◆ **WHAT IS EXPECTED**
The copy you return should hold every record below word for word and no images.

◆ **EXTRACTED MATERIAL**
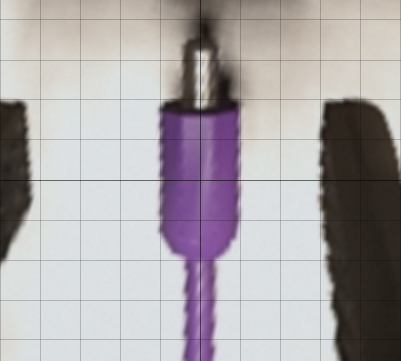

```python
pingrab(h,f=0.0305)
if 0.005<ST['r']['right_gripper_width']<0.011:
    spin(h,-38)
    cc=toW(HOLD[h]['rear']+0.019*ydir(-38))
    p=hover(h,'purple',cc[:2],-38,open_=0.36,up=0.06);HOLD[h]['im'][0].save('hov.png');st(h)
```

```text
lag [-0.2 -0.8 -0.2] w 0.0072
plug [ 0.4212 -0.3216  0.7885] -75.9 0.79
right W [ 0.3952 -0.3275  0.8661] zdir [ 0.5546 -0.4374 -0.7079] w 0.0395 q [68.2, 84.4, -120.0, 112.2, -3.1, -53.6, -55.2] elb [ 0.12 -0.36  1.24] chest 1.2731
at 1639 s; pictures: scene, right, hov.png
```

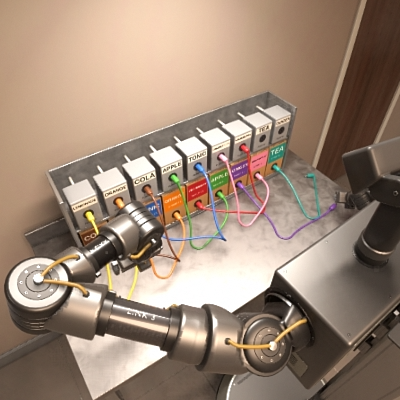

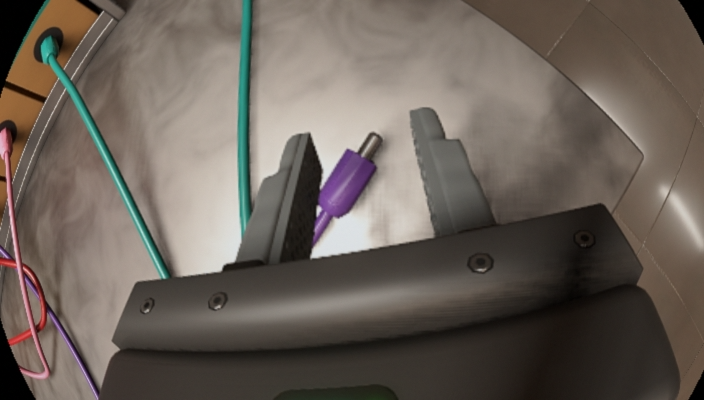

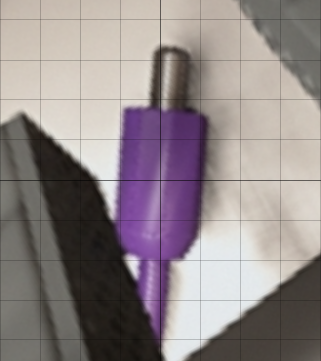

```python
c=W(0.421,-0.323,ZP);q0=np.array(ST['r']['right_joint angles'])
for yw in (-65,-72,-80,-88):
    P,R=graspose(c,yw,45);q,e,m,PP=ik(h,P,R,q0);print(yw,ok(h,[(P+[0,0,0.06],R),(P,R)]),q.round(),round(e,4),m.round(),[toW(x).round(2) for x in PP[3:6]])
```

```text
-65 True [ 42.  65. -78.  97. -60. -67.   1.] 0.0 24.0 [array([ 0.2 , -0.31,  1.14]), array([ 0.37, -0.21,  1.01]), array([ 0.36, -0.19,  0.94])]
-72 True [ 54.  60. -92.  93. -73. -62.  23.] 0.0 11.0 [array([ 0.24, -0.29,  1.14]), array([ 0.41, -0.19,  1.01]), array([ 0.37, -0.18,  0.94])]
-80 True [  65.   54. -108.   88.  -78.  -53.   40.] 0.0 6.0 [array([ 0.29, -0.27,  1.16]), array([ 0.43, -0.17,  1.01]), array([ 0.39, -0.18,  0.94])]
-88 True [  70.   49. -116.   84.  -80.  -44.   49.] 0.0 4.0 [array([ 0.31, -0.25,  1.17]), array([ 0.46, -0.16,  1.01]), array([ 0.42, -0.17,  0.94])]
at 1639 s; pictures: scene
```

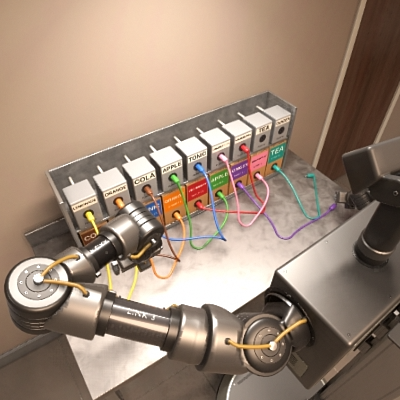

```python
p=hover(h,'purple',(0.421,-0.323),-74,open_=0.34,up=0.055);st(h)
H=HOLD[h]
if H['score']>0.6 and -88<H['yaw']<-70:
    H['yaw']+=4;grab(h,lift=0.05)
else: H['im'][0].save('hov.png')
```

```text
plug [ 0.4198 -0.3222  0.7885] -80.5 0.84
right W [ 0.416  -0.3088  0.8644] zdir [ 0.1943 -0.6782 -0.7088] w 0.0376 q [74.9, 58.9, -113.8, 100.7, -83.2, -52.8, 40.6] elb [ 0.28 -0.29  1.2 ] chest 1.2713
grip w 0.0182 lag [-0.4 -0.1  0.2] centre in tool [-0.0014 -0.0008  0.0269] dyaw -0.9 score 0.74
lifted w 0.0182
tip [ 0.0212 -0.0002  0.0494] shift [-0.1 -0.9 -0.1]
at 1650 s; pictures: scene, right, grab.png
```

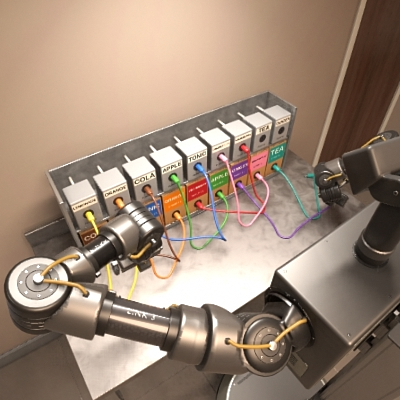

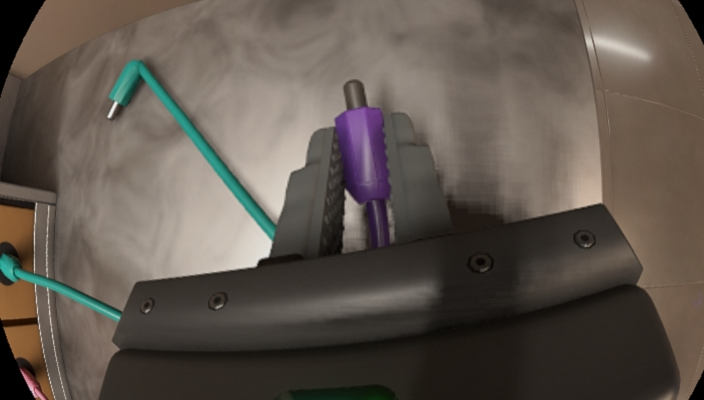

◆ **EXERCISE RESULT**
```python
pingrab(h,f=0.0305)
if 0.005<ST['r']['right_gripper_width']<0.011:
    spin(h,-38)
    cc=toW(HOLD[h]['rear']+0.019*ydir(-38))
    p=hover(h,'purple',cc[:2],-38,open_=0.36,up=0.06);HOLD[h]['im'][0].save('hov.png');st(h)
```

```text
lag [-0.2 -0.8 -0.2] w 0.0072
plug [ 0.4212 -0.3216  0.7885] -75.9 0.79
right W [ 0.3952 -0.3275  0.8661] zdir [ 0.5546 -0.4374 -0.7079] w 0.0395 q [68.2, 84.4, -120.0, 112.2, -3.1, -53.6, -55.2] elb [ 0.12 -0.36  1.24] chest 1.2731
at 1639 s; pictures: scene, right, hov.png
```




```python
c=W(0.421,-0.323,ZP);q0=np.array(ST['r']['right_joint angles'])
for yw in (-65,-72,-80,-88):
    P,R=graspose(c,yw,45);q,e,m,PP=ik(h,P,R,q0);print(yw,ok(h,[(P+[0,0,0.06],R),(P,R)]),q.round(),round(e,4),m.round(),[toW(x).round(2) for x in PP[3:6]])
```

```text
-65 True [ 42.  65. -78.  97. -60. -67.   1.] 0.0 24.0 [array([ 0.2 , -0.31,  1.14]), array([ 0.37, -0.21,  1.01]), array([ 0.36, -0.19,  0.94])]
-72 True [ 54.  60. -92.  93. -73. -62.  23.] 0.0 11.0 [array([ 0.24, -0.29,  1.14]), array([ 0.41, -0.19,  1.01]), array([ 0.37, -0.18,  0.94])]
-80 True [  65.   54. -108.   88.  -78.  -53.   40.] 0.0 6.0 [array([ 0.29, -0.27,  1.16]), array([ 0.43, -0.17,  1.01]), array([ 0.39, -0.18,  0.94])]
-88 True [  70.   49. -116.   84.  -80.  -44.   49.] 0.0 4.0 [array([ 0.31, -0.25,  1.17]), array([ 0.46, -0.16,  1.01]), array([ 0.42, -0.17,  0.94])]
at 1639 s; pictures: scene
```


```python
p=hover(h,'purple',(0.421,-0.323),-74,open_=0.34,up=0.055);st(h)
H=HOLD[h]
if H['score']>0.6 and -88<H['yaw']<-70:
    H['yaw']+=4;grab(h,lift=0.05)
else: H['im'][0].save('hov.png')
```

```text
plug [ 0.4198 -0.3222  0.7885] -80.5 0.84
right W [ 0.416  -0.3088  0.8644] zdir [ 0.1943 -0.6782 -0.7088] w 0.0376 q [74.9, 58.9, -113.8, 100.7, -83.2, -52.8, 40.6] elb [ 0.28 -0.29  1.2 ] chest 1.2713
grip w 0.0182 lag [-0.4 -0.1  0.2] centre in tool [-0.0014 -0.0008  0.0269] dyaw -0.9 score 0.74
lifted w 0.0182
tip [ 0.0212 -0.0002  0.0494] shift [-0.1 -0.9 -0.1]
at 1650 s; pictures: scene, right, grab.png
```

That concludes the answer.